Como o “Correio da Manhã” havia se tornado uma referência crítica à ditadura, o governo do general-presidente Costa e Silva instalou censores na redação. Pressionados, os anunciantes caíram fora. A linha dura jogou até bomba no escritório da Agência do “Correio da Manhã”.

“Niomar percebeu de cara que” o golpe de Estado representava “a aniquilação” de sua “geração, que era muito mais progressista”, diz o neto Mauro Muniz Sodré.

Ricardo Cota foto Facebook
Ricardo Cota: biógrafo de Niomar Moniz Sodré Bittencourt | Foto: Facebook

“Uma semana depois [do golpe de 1964], já exigia a devolução do poder aos civis e eleições em 1965. Quanto entrei em março de 1967, o jornal era mais antiditadura do que nunca”, relata Ruy Castro.

Niomar Bittencourt e Carlos Lacerda cometeram, por assim dizer, “suicídio” político ao apoiarem a ditadura dos generais. Havia lugar para apoiar, porém não para participar do comando do governo — o que Lacerda não soube entender.

Provando que não estavam brincando, o governo militar prendeu Niomar Bittencourt. Ela ficou três meses na cadeia.
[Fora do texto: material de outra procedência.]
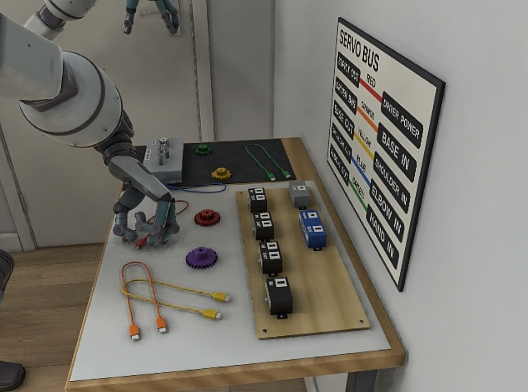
Niomar Bittencourt acabou tendo de arrendar o jornal. Quando o retomou, não havia mais salvação. O “Correio da Manhã”, um grande jornal, deixou de circular em 1974.
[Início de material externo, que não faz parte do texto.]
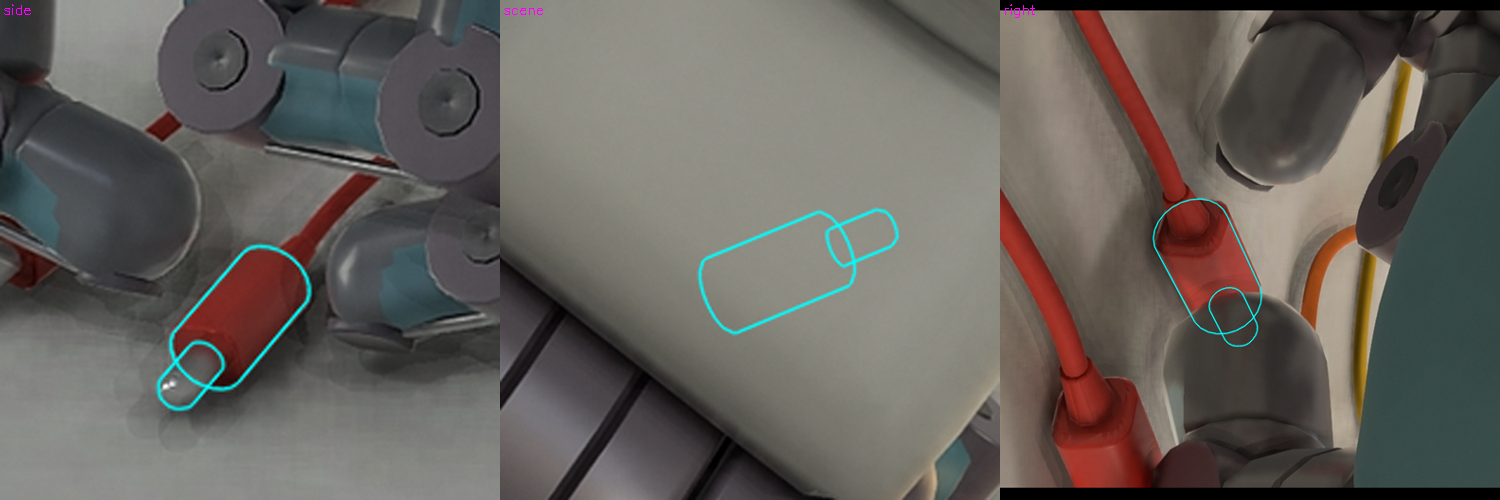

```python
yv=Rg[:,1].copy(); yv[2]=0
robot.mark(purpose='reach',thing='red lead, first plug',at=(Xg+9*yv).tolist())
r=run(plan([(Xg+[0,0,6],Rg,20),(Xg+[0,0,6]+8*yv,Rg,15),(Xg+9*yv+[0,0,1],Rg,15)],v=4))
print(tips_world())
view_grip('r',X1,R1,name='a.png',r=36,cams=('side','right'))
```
Niomar Bittencourt foi a pessoa crucial para a criação do Museu de Arte Moderna do Rio de Janeiro. Nelson Rockefeller lhe disse: “Não vejo ninguém no Brasil com as suas credenciais — amor à arte, conhecimento do meio, influência social e um jornal importante como o ‘Correio da Manhã’”.

Nascida em 1916, Niomar Bittencourt morreu em 2003, aos 87 anos.